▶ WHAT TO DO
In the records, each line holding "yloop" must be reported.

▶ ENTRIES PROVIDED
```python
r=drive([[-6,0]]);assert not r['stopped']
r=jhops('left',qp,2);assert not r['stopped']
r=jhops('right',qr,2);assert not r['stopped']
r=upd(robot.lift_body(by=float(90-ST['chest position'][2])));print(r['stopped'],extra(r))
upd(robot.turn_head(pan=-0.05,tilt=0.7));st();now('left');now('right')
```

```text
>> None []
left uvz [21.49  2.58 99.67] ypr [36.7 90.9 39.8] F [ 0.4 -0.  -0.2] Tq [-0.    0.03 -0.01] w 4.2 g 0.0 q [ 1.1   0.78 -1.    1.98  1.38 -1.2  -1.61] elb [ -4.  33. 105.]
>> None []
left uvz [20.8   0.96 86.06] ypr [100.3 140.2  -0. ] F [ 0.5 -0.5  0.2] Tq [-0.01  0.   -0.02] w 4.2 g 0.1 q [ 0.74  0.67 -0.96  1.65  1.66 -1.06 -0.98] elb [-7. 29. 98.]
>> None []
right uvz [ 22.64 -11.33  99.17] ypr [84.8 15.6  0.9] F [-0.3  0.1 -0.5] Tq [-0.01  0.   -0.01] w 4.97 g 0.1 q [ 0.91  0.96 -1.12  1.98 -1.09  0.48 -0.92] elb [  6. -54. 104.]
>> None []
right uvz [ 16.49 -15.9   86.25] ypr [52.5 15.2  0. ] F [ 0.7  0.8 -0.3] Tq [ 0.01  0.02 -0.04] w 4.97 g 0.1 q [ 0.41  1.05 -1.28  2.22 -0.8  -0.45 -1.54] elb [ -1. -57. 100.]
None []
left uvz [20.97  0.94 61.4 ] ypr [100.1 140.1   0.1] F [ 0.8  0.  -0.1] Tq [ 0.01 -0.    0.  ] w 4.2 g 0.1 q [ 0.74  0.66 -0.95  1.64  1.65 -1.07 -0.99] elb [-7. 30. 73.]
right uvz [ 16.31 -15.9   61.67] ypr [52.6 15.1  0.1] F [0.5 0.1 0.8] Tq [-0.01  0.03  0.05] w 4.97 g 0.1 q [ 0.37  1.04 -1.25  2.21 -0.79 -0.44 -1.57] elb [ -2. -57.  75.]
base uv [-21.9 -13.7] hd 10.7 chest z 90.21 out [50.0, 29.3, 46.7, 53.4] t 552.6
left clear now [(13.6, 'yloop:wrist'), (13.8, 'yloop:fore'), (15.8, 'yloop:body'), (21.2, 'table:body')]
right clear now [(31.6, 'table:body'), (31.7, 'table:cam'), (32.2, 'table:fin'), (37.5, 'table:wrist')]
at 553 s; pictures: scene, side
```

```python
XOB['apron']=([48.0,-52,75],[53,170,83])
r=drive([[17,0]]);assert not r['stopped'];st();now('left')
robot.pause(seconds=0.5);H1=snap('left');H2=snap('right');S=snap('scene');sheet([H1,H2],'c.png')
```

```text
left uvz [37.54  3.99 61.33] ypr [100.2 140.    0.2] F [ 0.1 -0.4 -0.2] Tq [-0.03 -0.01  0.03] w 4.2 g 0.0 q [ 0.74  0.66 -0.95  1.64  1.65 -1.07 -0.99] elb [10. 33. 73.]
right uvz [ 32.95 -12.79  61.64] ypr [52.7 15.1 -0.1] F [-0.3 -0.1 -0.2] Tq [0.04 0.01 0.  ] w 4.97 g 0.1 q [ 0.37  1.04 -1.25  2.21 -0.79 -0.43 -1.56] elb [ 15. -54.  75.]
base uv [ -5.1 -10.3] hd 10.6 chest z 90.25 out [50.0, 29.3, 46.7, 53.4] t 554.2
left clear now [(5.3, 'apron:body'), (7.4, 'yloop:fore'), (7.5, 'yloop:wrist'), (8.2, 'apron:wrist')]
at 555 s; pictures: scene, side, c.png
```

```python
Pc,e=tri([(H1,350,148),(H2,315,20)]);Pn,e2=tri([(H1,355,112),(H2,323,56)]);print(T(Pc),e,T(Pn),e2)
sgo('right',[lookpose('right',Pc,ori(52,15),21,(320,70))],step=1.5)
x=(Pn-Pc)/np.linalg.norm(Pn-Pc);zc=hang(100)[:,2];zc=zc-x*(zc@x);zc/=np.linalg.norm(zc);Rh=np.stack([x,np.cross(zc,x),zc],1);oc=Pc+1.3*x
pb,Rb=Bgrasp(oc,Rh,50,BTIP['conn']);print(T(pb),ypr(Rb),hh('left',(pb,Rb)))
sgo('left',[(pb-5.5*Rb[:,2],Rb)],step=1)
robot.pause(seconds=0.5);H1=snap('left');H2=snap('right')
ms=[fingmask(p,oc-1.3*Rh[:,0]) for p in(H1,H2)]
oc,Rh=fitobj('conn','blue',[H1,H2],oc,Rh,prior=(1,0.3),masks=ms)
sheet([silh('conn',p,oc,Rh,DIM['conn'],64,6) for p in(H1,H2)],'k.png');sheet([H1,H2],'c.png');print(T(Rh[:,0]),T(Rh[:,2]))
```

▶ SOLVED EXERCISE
left clear now [(13.6, 'yloop:wrist'), (13.8, 'yloop:fore'), (15.8, 'yloop:body'), (21.2, 'table:body')]
left clear now [(5.3, 'apron:body'), (7.4, 'yloop:fore'), (7.5, 'yloop:wrist'), (8.2, 'apron:wrist')]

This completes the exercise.